Geophysical, geochemical, and structural investigations of natural non-volcanic degassing in Oliveto Citra area (southern Apennines): Understandings of structural controls on CO2 leakage

We present a multidisciplinary study on natural non-volcanic CO2 degassing vents in the southern Apennines, aiming to investigate gas leakage mechanisms related to tectonic structures. The studied degassing areas are located in the Sele River Valley, north and east of Oliveto Citra town. The Sele River Valley features multiple cold and hot springs and frequently aligned gas vents emitting CO2 and noble gases. We performed structural-geological mapping and geochemical investigations (soil pH and CO2 mapping) in three key areas of the Sele River Valley. These were implemented by geophysical surveys, including 2D Electrical Resistivity Tomography (ERT), Induced Polarization (IP) Tomography, 2D Seismic Refraction Tomography (SRT), Magnetometry (MAG), and Self Potential (SP) mapping in a single sector (area 1) included in the Mofeta del Vecchio Mulino vents north of the Oliveto Citra town. The results of this multidisciplinary study indicate that most of the gas emissions are along the intersection between the major faults that crosscut a tectonic pile formed by limestones tectonically covered by an oceanic succession made of clays and marls.

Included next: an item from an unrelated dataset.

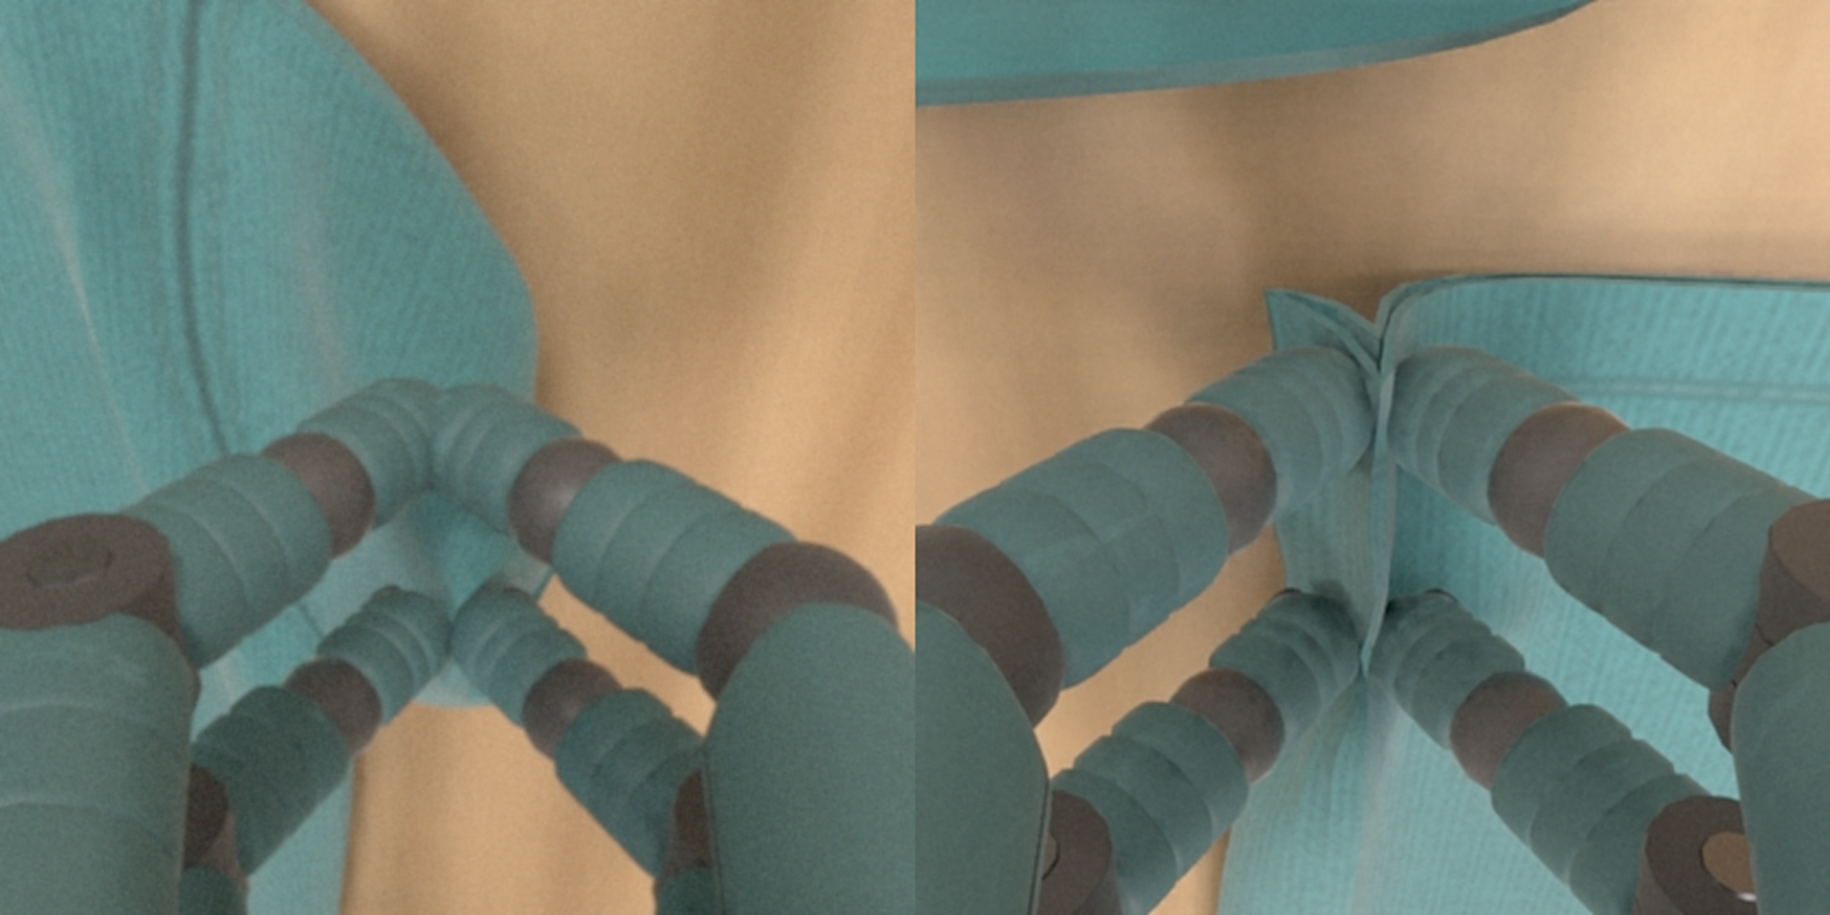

In area 1, ERT, IP, and SRT profiles mark a vertical conduit where the fluids migrate upward, corresponding to a major fault zone that lowered the tectonic pile to the north. The MAG and SP maps also show anomalies highlighting uprising fluids along the intersection between major faults. CO2 flux maps of three areas embedding the major vents show that the geogenic emissions are widespread, with the highest values reaching 2256 gm2d−1. Generally, the degassing vents form about circular areas of 10 m in diameter. Also, the pH map indicates acid soil anomalies close to the major emission vents. The novelty of this work is the multidisciplinary approach, which uses different methodologies to reconstruct the buried tectonostratigraphic architecture and the articulated pathways for fluid migration, highlighting that once fluids move toward the surface, they follow the main fault zones. Furthermore, their migration and leakage are controlled mainly by the surficial segmentation of faults and local permeability paths. The procedures applied in this study can be helpful for investigations in other natural degassing areas or the CO2 storage industry to investigate the seeping and leakage processes and mitigate the gas migration.